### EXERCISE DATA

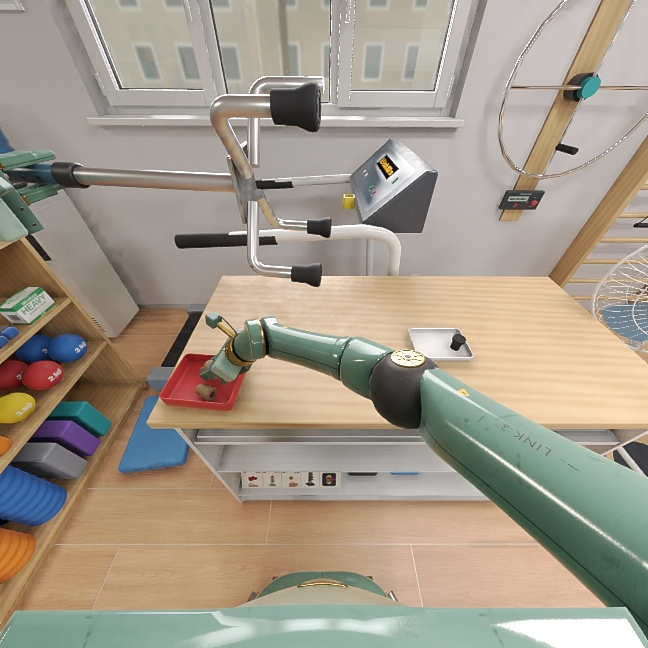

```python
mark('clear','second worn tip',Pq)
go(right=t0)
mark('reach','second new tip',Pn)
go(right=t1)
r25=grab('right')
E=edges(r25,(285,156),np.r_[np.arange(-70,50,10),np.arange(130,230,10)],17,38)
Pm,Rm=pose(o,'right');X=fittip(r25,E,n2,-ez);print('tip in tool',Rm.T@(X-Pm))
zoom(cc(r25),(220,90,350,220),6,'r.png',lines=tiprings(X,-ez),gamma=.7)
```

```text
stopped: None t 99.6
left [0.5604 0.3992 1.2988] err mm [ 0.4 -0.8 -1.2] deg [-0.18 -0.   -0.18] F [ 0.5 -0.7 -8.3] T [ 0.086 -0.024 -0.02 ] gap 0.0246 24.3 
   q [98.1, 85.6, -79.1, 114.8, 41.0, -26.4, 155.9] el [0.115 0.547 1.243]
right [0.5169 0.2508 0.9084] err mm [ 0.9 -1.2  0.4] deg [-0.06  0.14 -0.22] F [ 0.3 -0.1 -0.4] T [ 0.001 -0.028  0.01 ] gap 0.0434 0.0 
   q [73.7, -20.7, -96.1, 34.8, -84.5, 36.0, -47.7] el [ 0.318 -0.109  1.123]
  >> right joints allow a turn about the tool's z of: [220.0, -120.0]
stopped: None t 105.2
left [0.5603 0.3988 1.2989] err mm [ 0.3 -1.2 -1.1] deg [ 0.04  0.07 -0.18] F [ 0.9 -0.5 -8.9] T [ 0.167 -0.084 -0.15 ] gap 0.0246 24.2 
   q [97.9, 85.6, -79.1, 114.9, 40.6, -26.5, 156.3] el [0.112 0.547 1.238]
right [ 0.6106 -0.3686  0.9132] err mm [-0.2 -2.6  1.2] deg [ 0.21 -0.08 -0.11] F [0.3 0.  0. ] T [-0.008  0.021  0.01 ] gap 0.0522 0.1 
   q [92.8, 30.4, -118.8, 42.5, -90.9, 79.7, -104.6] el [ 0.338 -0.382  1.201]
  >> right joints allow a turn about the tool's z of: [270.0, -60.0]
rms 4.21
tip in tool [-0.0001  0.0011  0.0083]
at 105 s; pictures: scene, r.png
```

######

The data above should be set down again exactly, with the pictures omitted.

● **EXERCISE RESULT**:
```python
mark('clear','second worn tip',Pq)
go(right=t0)
mark('reach','second new tip',Pn)
go(right=t1)
r25=grab('right')
E=edges(r25,(285,156),np.r_[np.arange(-70,50,10),np.arange(130,230,10)],17,38)
Pm,Rm=pose(o,'right');X=fittip(r25,E,n2,-ez);print('tip in tool',Rm.T@(X-Pm))
zoom(cc(r25),(220,90,350,220),6,'r.png',lines=tiprings(X,-ez),gamma=.7)
```

```text
stopped: None t 99.6
left [0.5604 0.3992 1.2988] err mm [ 0.4 -0.8 -1.2] deg [-0.18 -0.   -0.18] F [ 0.5 -0.7 -8.3] T [ 0.086 -0.024 -0.02 ] gap 0.0246 24.3 
   q [98.1, 85.6, -79.1, 114.8, 41.0, -26.4, 155.9] el [0.115 0.547 1.243]
right [0.5169 0.2508 0.9084] err mm [ 0.9 -1.2  0.4] deg [-0.06  0.14 -0.22] F [ 0.3 -0.1 -0.4] T [ 0.001 -0.028  0.01 ] gap 0.0434 0.0 
   q [73.7, -20.7, -96.1, 34.8, -84.5, 36.0, -47.7] el [ 0.318 -0.109  1.123]
  >> right joints allow a turn about the tool's z of: [220.0, -120.0]
stopped: None t 105.2
left [0.5603 0.3988 1.2989] err mm [ 0.3 -1.2 -1.1] deg [ 0.04  0.07 -0.18] F [ 0.9 -0.5 -8.9] T [ 0.167 -0.084 -0.15 ] gap 0.0246 24.2 
   q [97.9, 85.6, -79.1, 114.9, 40.6, -26.5, 156.3] el [0.112 0.547 1.238]
right [ 0.6106 -0.3686  0.9132] err mm [-0.2 -2.6  1.2] deg [ 0.21 -0.08 -0.11] F [0.3 0.  0. ] T [-0.008  0.021  0.01 ] gap 0.0522 0.1 
   q [92.8, 30.4, -118.8, 42.5, -90.9, 79.7, -104.6] el [ 0.338 -0.382  1.201]
  >> right joints allow a turn about the tool's z of: [270.0, -60.0]
rms 4.21
tip in tool [-0.0001  0.0011  0.0083]
at 105 s; pictures: scene, r.png
```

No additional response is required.